Uma pesquisa de grande alcance sobre a coleta seletiva no Brasil revelou que os motivos para separar resíduos recicláveis variam conforme idade, renda e escolaridade. O estudo, com 4.419 participantes de 11 municípios em diferentes regiões do país, mostrou que os jovens priorizam a preservação ambiental, enquanto idosos e pessoas em situação de vulnerabilidade tendem a valorizar os impactos sociais da reciclagem, como a geração de renda e a limpeza urbana.
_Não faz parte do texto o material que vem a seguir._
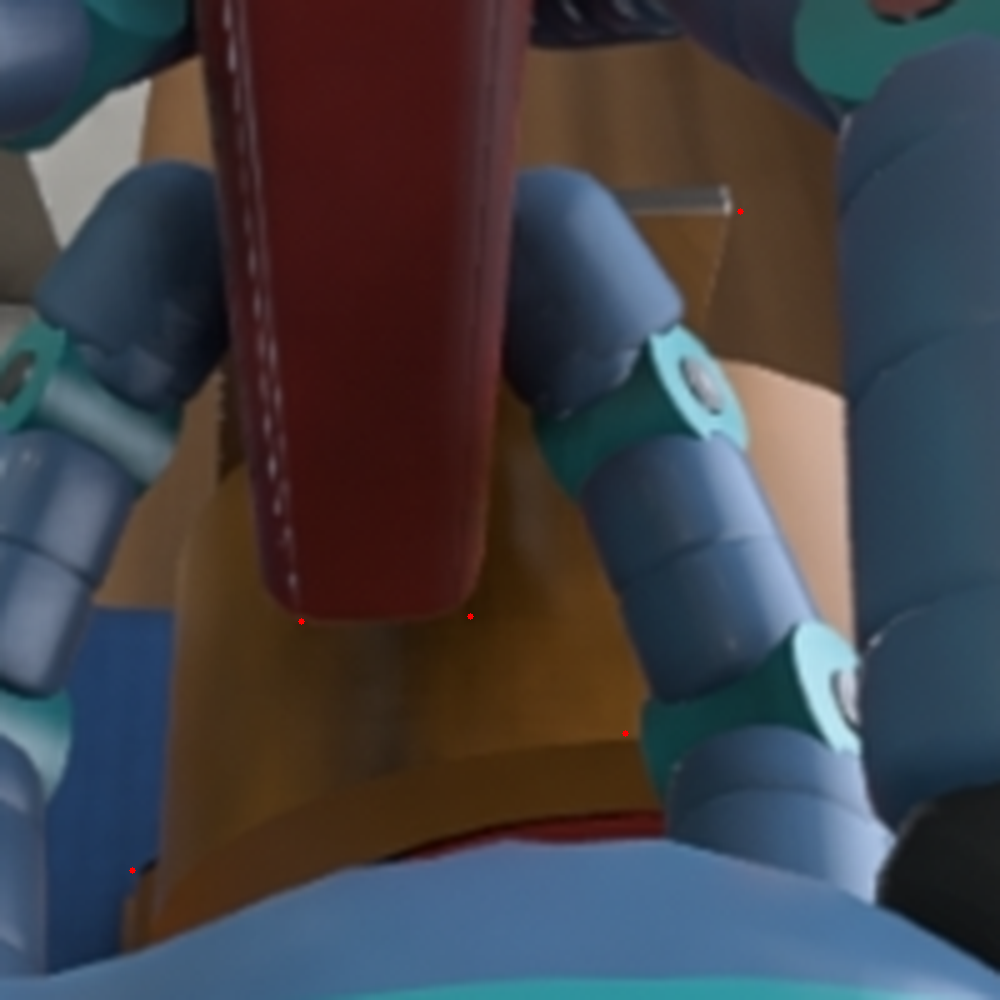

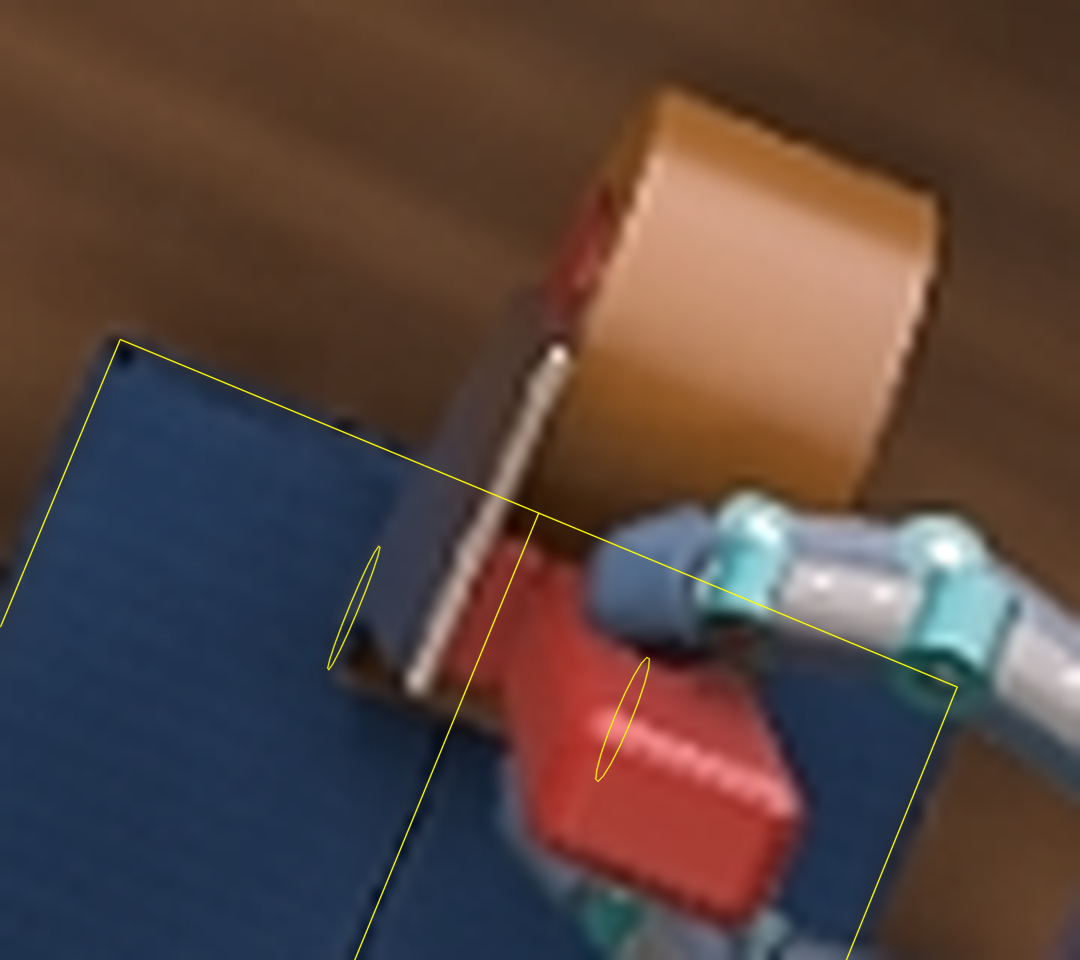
A iniciativa é do Instituto Recicleiros, em parceria com o Neper/USP e apoio da empresa SIG. Os dados, apresentados no Congresso Brasileiro de Engenharia Sanitária e Ambiental de 2025, representam mais de 670 mil brasileiros de cidades atendidas pelo Programa Recicleiros Cidades.
Reciclagem no Brasil
Motivações gerais
- 50,8%: reciclam para proteger o meio ambiente
- 17,7%: apontam a limpeza urbana como principal motivação
- 14,1%: destacam a recuperação de materiais
- 11,5%: citam a geração de renda para catadores
Influência da idade
- Jovens (18 a 25 anos): 56,1% motivados por questões ambientais
- Idosos (mais de 83 anos): 28,6% indicam o meio ambiente como prioridade; 28,6% valorizam a limpeza urbana; 22,9% mencionam a renda de catadores
Influência da renda
- Renda entre 12 e 20 salários mínimos: 60% reciclam por preocupação ambiental
- Renda de até 1 salário mínimo: 43,8% motivados pelo meio ambiente; 22,6% citam a limpeza urbana; 14,7% indicam a geração de renda como motivação
Influência da escolaridade
- Pós-graduados: 59,2% citam o meio ambiente; 3,9% mencionam geração de renda para catadores
- Sem instrução: 33,7% motivados por questões ambientais; 31,7% valorizam a limpeza urbana; 18,3% destacam o fator econômico
Influência da localização geográfica
- Não há padrão regional fixo
- Três Rios (RJ): maior número de pessoas que não souberam ou não quiseram responder
- Guaxupé (MG) e Piracaia (SP): destaque para a motivação ambiental na reciclagem
A principal conclusão dos pesquisadores é clara: para avançar na coleta seletiva, o Brasil precisa investir em políticas públicas mais sintonizadas com os perfis sociais e culturais de cada comunidade, fortalecendo a educação ambiental e promovendo uma economia circular mais inclusiva.